The root cause of this data race lies in how CPython handles finalization and the GIL. When the interpreter is being cleared during finalization, it should ensure that no other threads are actively trying to access shared resources. However, in this case, daemon threads, which might still be running in the background, attempt to acquire the GIL using take_gil(). This operation involves atomic operations on the eval_breaker field, which conflicts with the main thread's write operation during interpreter_clear(). The issue appears during the shutdown process, when daemon threads are still active.

Because there is no proper synchronization during the finalization process, this race condition is able to occur. The main thread doesn't wait for the daemon threads to finish before starting the cleanup process. The underlying problem is the lack of proper synchronization during the interpreter's shutdown phase, when these threads are still active and trying to access shared resources.

Environment Details: Where the Bug Appears

Here are the details of the environment where this bug was observed. This information is important because it helps pinpoint the context in which the problem exists and can influence how it is addressed.

• CPython Version: This was found on the main branch of CPython (commit fbf0843e39), meaning it's a recent issue and likely affects the latest versions of Python.
• Operating System: Tested on Linux (Ubuntu 25.10). This indicates the bug is likely to be present on other Linux distributions as well.
• Compiler: Ubuntu clang version 20.1.8 (0ubuntu4). The compiler and its version are important since they can affect how the code is compiled and optimized.
• Build Flags: The use of specific build flags, especially --with-thread-sanitizer, --with-pydebug, and --enable-experimental-jit=yes, is crucial for reproducing the issue. These flags enable the necessary tools and features to expose the data race. The combination of these factors creates a specific environment where the data race is more likely to appear.

Related Issues: What Else is Going On

This bug report references a couple of related issues. Understanding these helps provide context and can potentially offer clues for a fix:

• #124878: This issue is similar and involves a race condition during finalization. However, it involves drop_gil and free_threadstate rather than interpreter_clear and take_gil. This suggests that the finalization process itself is a complex area prone to concurrency issues.
• #104341: This issue provides background information on interpreter deletion during finalization. Knowing how the interpreter is deleted is important for understanding where and why such race conditions might occur.

These references help to understand the broader context of the problem and the ongoing efforts to address it within the CPython community.
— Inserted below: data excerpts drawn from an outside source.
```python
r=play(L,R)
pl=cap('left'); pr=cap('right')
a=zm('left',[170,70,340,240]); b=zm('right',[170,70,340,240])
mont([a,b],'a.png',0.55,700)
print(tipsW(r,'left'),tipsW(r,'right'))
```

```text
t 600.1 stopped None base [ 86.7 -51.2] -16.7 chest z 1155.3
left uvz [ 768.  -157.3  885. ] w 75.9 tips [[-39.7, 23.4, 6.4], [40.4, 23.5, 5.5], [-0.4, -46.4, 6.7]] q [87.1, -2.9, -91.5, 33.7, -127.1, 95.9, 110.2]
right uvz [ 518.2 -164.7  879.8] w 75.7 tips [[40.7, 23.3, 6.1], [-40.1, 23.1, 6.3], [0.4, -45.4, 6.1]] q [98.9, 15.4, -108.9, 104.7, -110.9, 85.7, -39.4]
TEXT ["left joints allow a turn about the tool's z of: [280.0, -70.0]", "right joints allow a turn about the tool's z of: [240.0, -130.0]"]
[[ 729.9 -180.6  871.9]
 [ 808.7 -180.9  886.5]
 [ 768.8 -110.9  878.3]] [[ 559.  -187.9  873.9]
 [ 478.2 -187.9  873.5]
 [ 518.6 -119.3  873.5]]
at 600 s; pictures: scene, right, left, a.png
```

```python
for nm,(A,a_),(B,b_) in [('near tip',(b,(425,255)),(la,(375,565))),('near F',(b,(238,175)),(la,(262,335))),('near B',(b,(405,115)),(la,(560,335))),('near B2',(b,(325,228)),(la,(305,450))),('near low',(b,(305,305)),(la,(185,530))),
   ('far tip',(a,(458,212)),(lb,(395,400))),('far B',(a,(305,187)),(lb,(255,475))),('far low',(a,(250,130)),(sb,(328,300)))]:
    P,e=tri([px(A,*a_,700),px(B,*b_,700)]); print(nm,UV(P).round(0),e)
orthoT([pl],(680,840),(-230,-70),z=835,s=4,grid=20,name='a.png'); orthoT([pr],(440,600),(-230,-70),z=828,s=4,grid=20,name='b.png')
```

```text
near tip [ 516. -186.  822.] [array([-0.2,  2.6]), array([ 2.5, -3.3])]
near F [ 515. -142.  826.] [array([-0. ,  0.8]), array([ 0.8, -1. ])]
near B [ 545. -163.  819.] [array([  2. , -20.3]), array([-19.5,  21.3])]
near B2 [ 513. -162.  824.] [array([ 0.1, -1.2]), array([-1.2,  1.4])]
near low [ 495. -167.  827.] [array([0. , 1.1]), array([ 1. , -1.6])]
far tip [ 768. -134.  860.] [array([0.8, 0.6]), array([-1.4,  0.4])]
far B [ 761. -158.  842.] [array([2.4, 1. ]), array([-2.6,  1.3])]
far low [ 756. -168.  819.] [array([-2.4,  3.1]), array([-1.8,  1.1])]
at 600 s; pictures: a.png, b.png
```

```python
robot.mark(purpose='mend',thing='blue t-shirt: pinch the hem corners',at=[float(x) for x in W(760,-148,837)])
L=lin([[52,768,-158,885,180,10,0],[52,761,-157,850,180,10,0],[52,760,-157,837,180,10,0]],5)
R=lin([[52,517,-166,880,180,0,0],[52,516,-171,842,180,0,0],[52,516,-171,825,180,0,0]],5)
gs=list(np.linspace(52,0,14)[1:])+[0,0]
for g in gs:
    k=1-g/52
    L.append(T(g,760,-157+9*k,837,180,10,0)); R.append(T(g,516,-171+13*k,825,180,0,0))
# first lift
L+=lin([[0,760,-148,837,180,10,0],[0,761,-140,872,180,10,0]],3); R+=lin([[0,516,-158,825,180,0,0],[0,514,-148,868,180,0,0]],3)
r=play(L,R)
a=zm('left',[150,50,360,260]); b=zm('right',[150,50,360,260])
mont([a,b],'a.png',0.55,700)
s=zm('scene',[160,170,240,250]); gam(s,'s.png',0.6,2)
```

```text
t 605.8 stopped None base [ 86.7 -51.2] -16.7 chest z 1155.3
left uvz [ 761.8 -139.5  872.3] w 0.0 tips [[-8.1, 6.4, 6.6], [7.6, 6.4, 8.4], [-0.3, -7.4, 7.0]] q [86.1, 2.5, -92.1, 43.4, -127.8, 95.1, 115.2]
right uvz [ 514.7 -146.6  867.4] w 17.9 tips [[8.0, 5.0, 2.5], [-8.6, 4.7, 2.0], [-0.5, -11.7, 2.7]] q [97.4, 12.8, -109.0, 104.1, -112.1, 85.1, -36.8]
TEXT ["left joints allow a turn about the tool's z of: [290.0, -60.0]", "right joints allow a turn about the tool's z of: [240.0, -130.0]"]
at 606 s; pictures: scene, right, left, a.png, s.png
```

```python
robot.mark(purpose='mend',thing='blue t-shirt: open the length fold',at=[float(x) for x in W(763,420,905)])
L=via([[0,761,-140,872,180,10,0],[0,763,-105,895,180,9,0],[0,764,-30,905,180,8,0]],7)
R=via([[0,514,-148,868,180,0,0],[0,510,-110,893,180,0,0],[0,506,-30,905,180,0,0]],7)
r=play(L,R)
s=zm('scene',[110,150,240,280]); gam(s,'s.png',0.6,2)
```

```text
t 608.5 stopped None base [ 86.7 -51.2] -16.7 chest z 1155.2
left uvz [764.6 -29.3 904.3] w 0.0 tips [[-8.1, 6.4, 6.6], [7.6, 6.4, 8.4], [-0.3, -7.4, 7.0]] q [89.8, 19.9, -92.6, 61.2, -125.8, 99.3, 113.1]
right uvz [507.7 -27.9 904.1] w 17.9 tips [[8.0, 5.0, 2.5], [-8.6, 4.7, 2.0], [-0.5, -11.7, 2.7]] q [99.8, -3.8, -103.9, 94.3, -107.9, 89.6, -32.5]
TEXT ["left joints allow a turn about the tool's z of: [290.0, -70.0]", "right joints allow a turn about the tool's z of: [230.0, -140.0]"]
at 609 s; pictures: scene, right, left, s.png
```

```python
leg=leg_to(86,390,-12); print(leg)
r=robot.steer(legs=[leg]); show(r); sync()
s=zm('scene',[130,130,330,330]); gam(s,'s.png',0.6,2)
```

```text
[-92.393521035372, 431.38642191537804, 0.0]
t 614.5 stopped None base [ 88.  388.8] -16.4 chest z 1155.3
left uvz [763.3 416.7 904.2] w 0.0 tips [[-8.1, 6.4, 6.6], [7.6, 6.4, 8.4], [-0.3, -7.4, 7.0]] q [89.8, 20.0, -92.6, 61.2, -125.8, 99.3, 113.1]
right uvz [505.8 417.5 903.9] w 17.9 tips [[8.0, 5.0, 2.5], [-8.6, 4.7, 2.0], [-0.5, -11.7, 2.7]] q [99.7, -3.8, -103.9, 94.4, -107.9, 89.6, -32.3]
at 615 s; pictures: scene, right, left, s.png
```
CPython Versions Tested On

The issue has been confirmed on the CPython main branch and version 3.15, meaning this isn't an isolated problem. This increases the severity, as it potentially impacts a wide range of Python users.

Operating Systems Tested On

The bug was successfully reproduced on Linux, highlighting that it's a potential problem for many users who are running Python on Linux systems.

Conclusion: What Does It All Mean?

This data race in CPython, detected by ThreadSanitizer, highlights a critical concurrency issue during interpreter finalization. The interaction between the main thread's interpreter_clear() and daemon threads' attempts to acquire the GIL creates a vulnerability that can lead to unexpected behavior and crashes. Understanding the build configuration, test script, and TSan output is key to grasping the problem. This bug is concerning because it could cause unexpected behavior, especially in multithreaded applications. This issue underscores the complexity of multithreaded programming and the importance of thorough testing and synchronization mechanisms. Keep an eye on updates in the CPython repository, and make sure to test your multithreaded code thoroughly to avoid these types of issues!

That's it, guys! Hope you enjoyed the read, and now you have a better understanding of what to look out for when you're working with threads in Python.